I couldn't find a picture of the exact thing on the internet (you wouldn't believe what I did find though), and my cell phone has been dropped too many times to take a good picture. So imagine the business end of this model peeping out at you unexpectedly from the end of an innocuous-looking blue box.

Sometimes I love medical school.

Thursday, April 2, 2009

YOU'RE a natural orifice.

Yesterday I found myself back in the general surgery OR. I shuddered a little bit as I entered.
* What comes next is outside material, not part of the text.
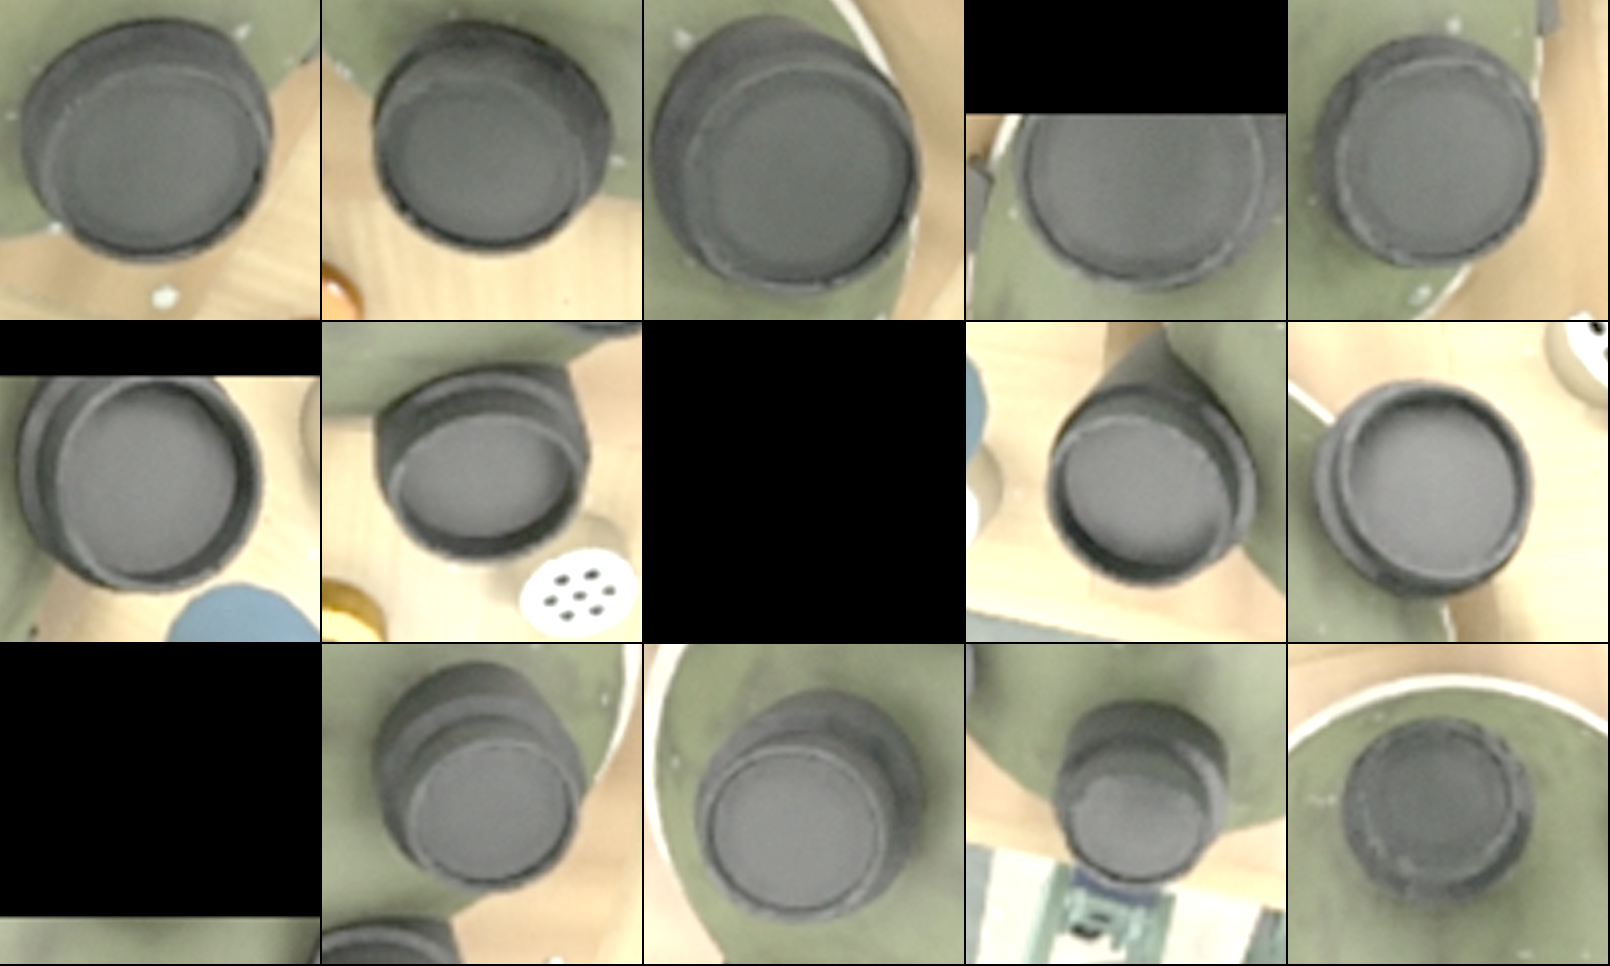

The reason I had to go back is because our university is experimenting, I mean doing research on (sounds better) something called "Natural Orifice Minimally Invasive Surgery".

Which means instead of cutting a teensy hole in your abdomen and getting right to what they want, they go in through your hoo-hah. Or your pie-hole. Or your, ahem, back door. So now, instead of pulling the gallbladder or appendix out through the abdomen, they pull it out of somewhere else.

I'm pretty sure men came up with the idea to use the vagina as an porthole. Last time I checked, it was a vagina, not a top hat. There is no need to start pulling things out of it, even if you get a few quarters or a rabbit. Leave it alone for God's sake. Interestingly enough, there is no penile surgical equivalent. Hmph.

Given my history of fainting around things I empathize with, I stayed back. It wasn't very hard, since this is research we had three attendings, a fellow, and three residents all crowding around playing with each others toys. Double entendre intended.

What I can't understand is that they still had to put a port in through the abdomen. I would be fine with another little scar rather than a hole in my va-jay-jay.

The worse part, the part where I started to bob and weave until I pulled myself together, was that because it was an exploratory lap, meaning we were looking around for trouble in her abdomen and pelvis, the surgeons had to go down a list of anatomy to visualize and inspect. Any time they had to see behind her uterus, some guy would do a bimanual (two fingers) through her lady bits and go to town moving around all her innards. Um, hello? A little gentleness please. Just because she's out cold now doesn't mean it's prom night for the surgeons. She'll probably feel that later.

Which she did. When she woke up she was in pain, however one of the surgeons, standing all the way across the OR, said, "See? She feels no pain! She is not in pain!" I was like, "You are a lunatic," but of course only said it to another student. I'm getting plenty of sleep these days, and it's a little easier to keep my thoughts to myself.